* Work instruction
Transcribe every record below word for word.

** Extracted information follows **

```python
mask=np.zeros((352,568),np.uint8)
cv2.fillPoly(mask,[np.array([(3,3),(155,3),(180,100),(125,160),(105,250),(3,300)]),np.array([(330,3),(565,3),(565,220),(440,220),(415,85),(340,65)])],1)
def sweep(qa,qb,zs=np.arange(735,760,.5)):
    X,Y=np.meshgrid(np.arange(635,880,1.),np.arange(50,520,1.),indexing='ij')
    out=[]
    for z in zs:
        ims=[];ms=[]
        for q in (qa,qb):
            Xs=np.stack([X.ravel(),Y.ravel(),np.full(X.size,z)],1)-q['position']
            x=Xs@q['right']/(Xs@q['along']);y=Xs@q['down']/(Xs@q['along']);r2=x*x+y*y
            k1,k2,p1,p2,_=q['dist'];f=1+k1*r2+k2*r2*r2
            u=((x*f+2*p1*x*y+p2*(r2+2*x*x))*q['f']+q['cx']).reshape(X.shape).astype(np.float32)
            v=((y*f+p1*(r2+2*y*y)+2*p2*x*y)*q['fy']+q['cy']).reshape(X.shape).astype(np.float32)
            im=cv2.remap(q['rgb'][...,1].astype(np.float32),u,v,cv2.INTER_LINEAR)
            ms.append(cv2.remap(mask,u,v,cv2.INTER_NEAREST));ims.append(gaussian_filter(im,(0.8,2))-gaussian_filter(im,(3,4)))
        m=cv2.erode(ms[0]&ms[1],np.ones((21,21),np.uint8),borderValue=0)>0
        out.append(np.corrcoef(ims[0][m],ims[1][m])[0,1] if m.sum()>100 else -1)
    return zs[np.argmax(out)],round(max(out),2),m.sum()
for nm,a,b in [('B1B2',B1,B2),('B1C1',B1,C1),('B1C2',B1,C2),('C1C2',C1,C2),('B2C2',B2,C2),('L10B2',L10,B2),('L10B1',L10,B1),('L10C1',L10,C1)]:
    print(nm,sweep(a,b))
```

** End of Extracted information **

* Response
```python
mask=np.zeros((352,568),np.uint8)
cv2.fillPoly(mask,[np.array([(3,3),(155,3),(180,100),(125,160),(105,250),(3,300)]),np.array([(330,3),(565,3),(565,220),(440,220),(415,85),(340,65)])],1)
def sweep(qa,qb,zs=np.arange(735,760,.5)):
    X,Y=np.meshgrid(np.arange(635,880,1.),np.arange(50,520,1.),indexing='ij')
    out=[]
    for z in zs:
        ims=[];ms=[]
        for q in (qa,qb):
            Xs=np.stack([X.ravel(),Y.ravel(),np.full(X.size,z)],1)-q['position']
            x=Xs@q['right']/(Xs@q['along']);y=Xs@q['down']/(Xs@q['along']);r2=x*x+y*y
            k1,k2,p1,p2,_=q['dist'];f=1+k1*r2+k2*r2*r2
            u=((x*f+2*p1*x*y+p2*(r2+2*x*x))*q['f']+q['cx']).reshape(X.shape).astype(np.float32)
            v=((y*f+p1*(r2+2*y*y)+2*p2*x*y)*q['fy']+q['cy']).reshape(X.shape).astype(np.float32)
            im=cv2.remap(q['rgb'][...,1].astype(np.float32),u,v,cv2.INTER_LINEAR)
            ms.append(cv2.remap(mask,u,v,cv2.INTER_NEAREST));ims.append(gaussian_filter(im,(0.8,2))-gaussian_filter(im,(3,4)))
        m=cv2.erode(ms[0]&ms[1],np.ones((21,21),np.uint8),borderValue=0)>0
        out.append(np.corrcoef(ims[0][m],ims[1][m])[0,1] if m.sum()>100 else -1)
    return zs[np.argmax(out)],round(max(out),2),m.sum()
for nm,a,b in [('B1B2',B1,B2),('B1C1',B1,C1),('B1C2',B1,C2),('C1C2',C1,C2),('B2C2',B2,C2),('L10B2',L10,B2),('L10B1',L10,B1),('L10C1',L10,C1)]:
    print(nm,sweep(a,b))
```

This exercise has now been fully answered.